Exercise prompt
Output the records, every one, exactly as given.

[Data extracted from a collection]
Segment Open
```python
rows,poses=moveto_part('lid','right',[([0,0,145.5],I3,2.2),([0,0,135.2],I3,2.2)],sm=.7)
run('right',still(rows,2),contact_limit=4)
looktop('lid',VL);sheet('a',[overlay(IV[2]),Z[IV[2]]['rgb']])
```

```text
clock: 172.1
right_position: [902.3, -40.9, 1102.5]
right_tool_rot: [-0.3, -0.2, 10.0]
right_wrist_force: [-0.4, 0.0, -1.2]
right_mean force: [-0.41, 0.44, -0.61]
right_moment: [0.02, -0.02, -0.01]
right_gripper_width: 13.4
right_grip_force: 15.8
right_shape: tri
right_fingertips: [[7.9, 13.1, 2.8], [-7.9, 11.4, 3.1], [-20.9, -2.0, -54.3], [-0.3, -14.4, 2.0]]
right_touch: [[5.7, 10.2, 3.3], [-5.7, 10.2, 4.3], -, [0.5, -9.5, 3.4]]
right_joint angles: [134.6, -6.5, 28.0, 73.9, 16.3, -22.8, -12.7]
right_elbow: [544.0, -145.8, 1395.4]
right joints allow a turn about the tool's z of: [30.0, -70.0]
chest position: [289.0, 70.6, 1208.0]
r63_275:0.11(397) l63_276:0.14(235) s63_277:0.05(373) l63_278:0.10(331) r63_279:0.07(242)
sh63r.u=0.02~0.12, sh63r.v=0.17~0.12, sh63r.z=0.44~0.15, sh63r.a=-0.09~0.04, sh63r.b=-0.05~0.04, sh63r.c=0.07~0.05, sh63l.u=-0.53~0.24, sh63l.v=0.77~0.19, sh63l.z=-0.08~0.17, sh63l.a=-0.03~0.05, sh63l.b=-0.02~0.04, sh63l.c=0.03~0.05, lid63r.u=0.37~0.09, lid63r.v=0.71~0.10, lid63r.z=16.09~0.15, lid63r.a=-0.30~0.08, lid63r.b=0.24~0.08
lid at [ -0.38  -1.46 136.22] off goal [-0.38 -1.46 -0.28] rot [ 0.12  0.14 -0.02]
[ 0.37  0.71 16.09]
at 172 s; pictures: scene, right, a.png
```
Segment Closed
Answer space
```python
rows,poses=moveto_part('lid','right',[([0,0,145.5],I3,2.2),([0,0,135.2],I3,2.2)],sm=.7)
run('right',still(rows,2),contact_limit=4)
looktop('lid',VL);sheet('a',[overlay(IV[2]),Z[IV[2]]['rgb']])
```

```text
clock: 172.1
right_position: [902.3, -40.9, 1102.5]
right_tool_rot: [-0.3, -0.2, 10.0]
right_wrist_force: [-0.4, 0.0, -1.2]
right_mean force: [-0.41, 0.44, -0.61]
right_moment: [0.02, -0.02, -0.01]
right_gripper_width: 13.4
right_grip_force: 15.8
right_shape: tri
right_fingertips: [[7.9, 13.1, 2.8], [-7.9, 11.4, 3.1], [-20.9, -2.0, -54.3], [-0.3, -14.4, 2.0]]
right_touch: [[5.7, 10.2, 3.3], [-5.7, 10.2, 4.3], -, [0.5, -9.5, 3.4]]
right_joint angles: [134.6, -6.5, 28.0, 73.9, 16.3, -22.8, -12.7]
right_elbow: [544.0, -145.8, 1395.4]
right joints allow a turn about the tool's z of: [30.0, -70.0]
chest position: [289.0, 70.6, 1208.0]
r63_275:0.11(397) l63_276:0.14(235) s63_277:0.05(373) l63_278:0.10(331) r63_279:0.07(242)
sh63r.u=0.02~0.12, sh63r.v=0.17~0.12, sh63r.z=0.44~0.15, sh63r.a=-0.09~0.04, sh63r.b=-0.05~0.04, sh63r.c=0.07~0.05, sh63l.u=-0.53~0.24, sh63l.v=0.77~0.19, sh63l.z=-0.08~0.17, sh63l.a=-0.03~0.05, sh63l.b=-0.02~0.04, sh63l.c=0.03~0.05, lid63r.u=0.37~0.09, lid63r.v=0.71~0.10, lid63r.z=16.09~0.15, lid63r.a=-0.30~0.08, lid63r.b=0.24~0.08
lid at [ -0.38  -1.46 136.22] off goal [-0.38 -1.46 -0.28] rot [ 0.12  0.14 -0.02]
[ 0.37  0.71 16.09]
at 172 s; pictures: scene, right, a.png
```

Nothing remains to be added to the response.